Communists and Fascists maintain that this kind of "education" is needed not only for children but for entire nations for long periods, the slow withering away of the State corresponding to immaturity in the lives of individuals. The analogy is specious because peoples, nations are not individuals and still less children; moreover in promising maturity their practice belies their professions; that is to say, they are lying, and for the most part know that they are. From a necessary evil in the case of the education of helpless children, this kind of practice becomes an evil on a much larger scale, and quite gratuitous, based either on utilitarianism, which misrepresents our moral values, or again on metaphors which misdescribe both what we call good and bad, and the nature of the world, the facts themselves. For we, i.e. those who join with us, are more concerned with making people free than making them happy; we would rather that they chose badly than not at all; because we believe that unless they choose they cannot be either happy or unhappy in any sense in which these conditions are worth having; the very notion of "worth having" presupposes the choice of ends, a system of free preferences; and an undermining of them is what strikes us with such cold terror, worse than the most unjust sufferings, which nevertheless leave the possibility of knowing them for what they are--of free judgement, which makes it possible to condemn them--still open.

You say that men who in this way undermine the lives of other men will end by undermining themselves, and the whole evil system is therefore doomed to collapse.
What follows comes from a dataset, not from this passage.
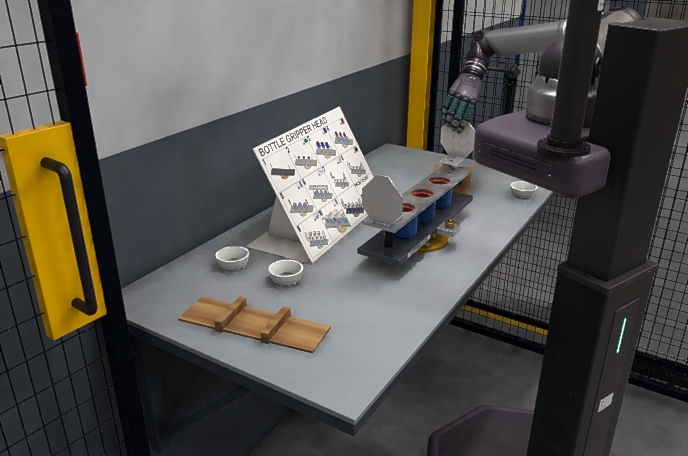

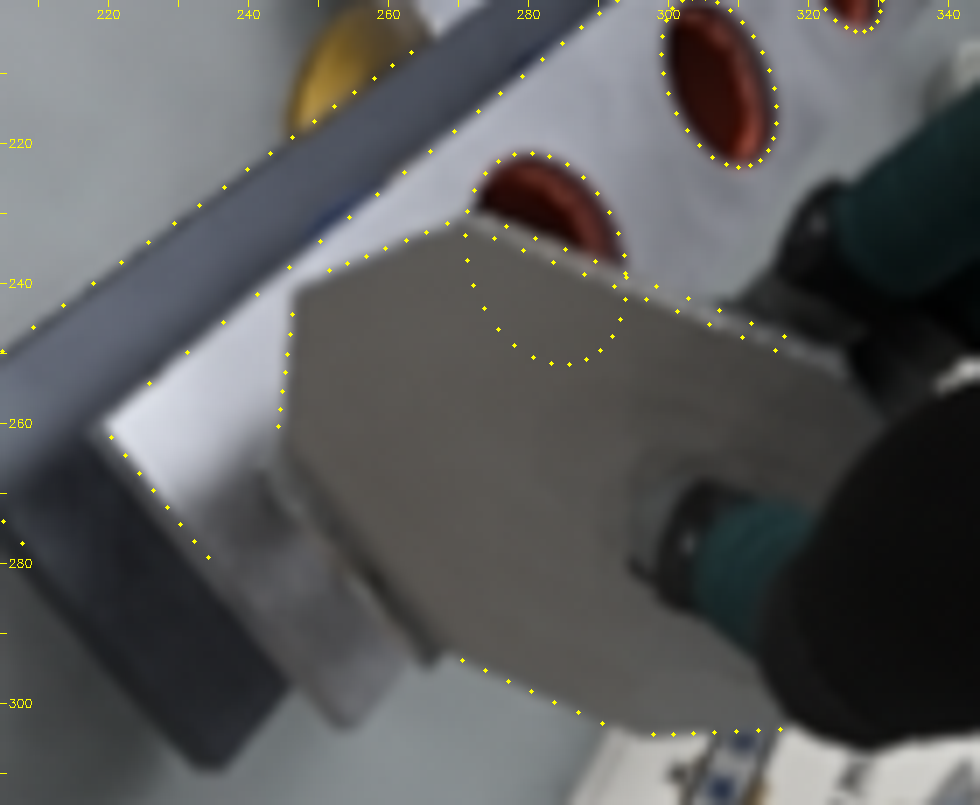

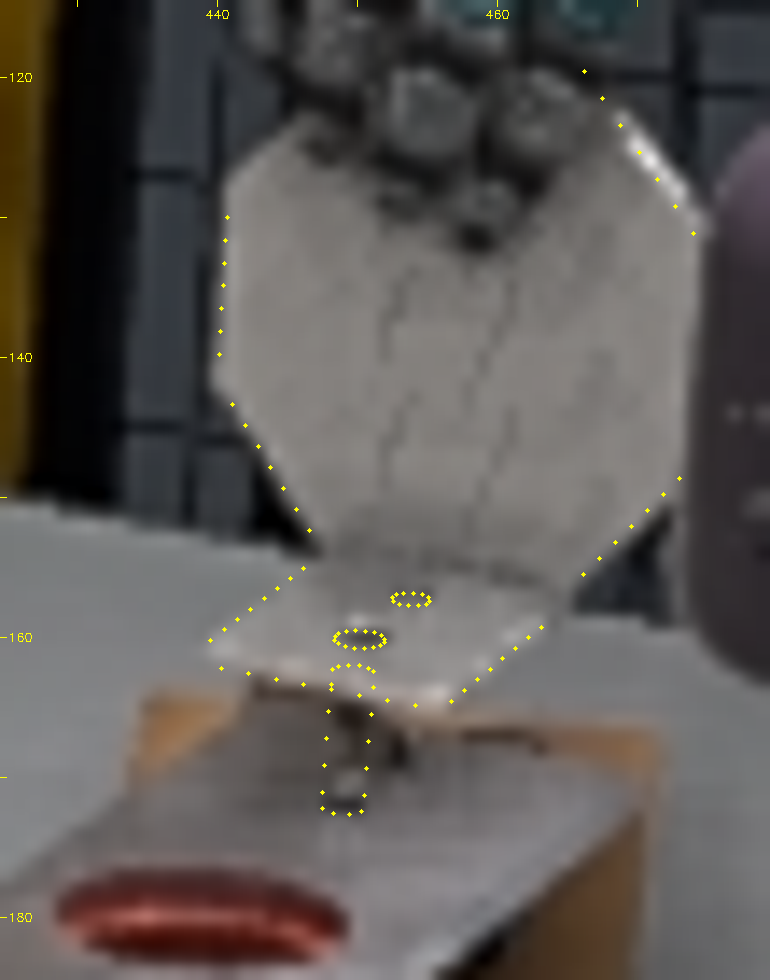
In the long run I am sure you are right, because open-eyed cynicism, the exploitation of others by men who avoid being exploited themselves, is an attitude difficult for human beings to keep up for very long. It needs too much discipline and appalling strain in an atmosphere of such mutual hatred and distrust as cannot last because there is not enough moral intensity or general fanaticism to keep it going. But still the run can be very long before it is over, and I do not believe that the corrosive force from inside will work away at the rate which perhaps you, more hopefully, anticipate. I feel that we must avoid being inverted Marxists. Marx and Hegel observed the economic corrosion in their lifetime, and so the revolution seemed to be always round the corner. They died without seeing it, and perhaps it would have taken centuries if Lenin had not given history a sharp jolt. Without the jolt, are moral forces alone sufficient to bury the Soviet grave-diggers? I doubt it. But that in the end the worm would eat them I doubt no more than you; but whereas you say that is an isolated evil, a monstrous scourge sent to try us, not connected with what goes on elsewhere, I cannot help seeing it as an extreme and distorted but only too typical form of some general attitude of mind from which our own countries are not exempt.

WomanHonorThyself said...

wow I do not recognize the world any longer dude..
Have a terrific weekend FJ!:-)


God bless you my friend:)

Thersites said...

Thanks Angel. You have a great Memorial Day weekend, too!

FreeThinke said...

___________ REMEMBER ___________

Remember me when I am gone away,
Gone far away into the silent land;
When you can no more hold me by the hand,
Nor I half turn to go yet turning stay.

Remember me when no more, day by day,
You tell me of our future that you plann'd:
Only remember me; you understand
It will be late to counsel then or pray.

Yet if you should forget me for a while
And afterwards remember, do not grieve:
For if the darkness and corruption leave
A vestige of the thoughts that once I had,

Better by far you should forget and smile
Than that you should remember and be sad.



~ Christina Rossetti (1836-1894)

POSTED in HONOR of MEMORIAL DAY, 2016

FreeThinke said...

PS: The cameo is beautiful, but I'll be damned if I can tell what it has to do with the rest of the post. (Remember i can't view videos until Flash Player decides to allow it again.)

Thersites said...

This was a post on "intertextuality" in the movies as opposed to literary allusions in classical literature.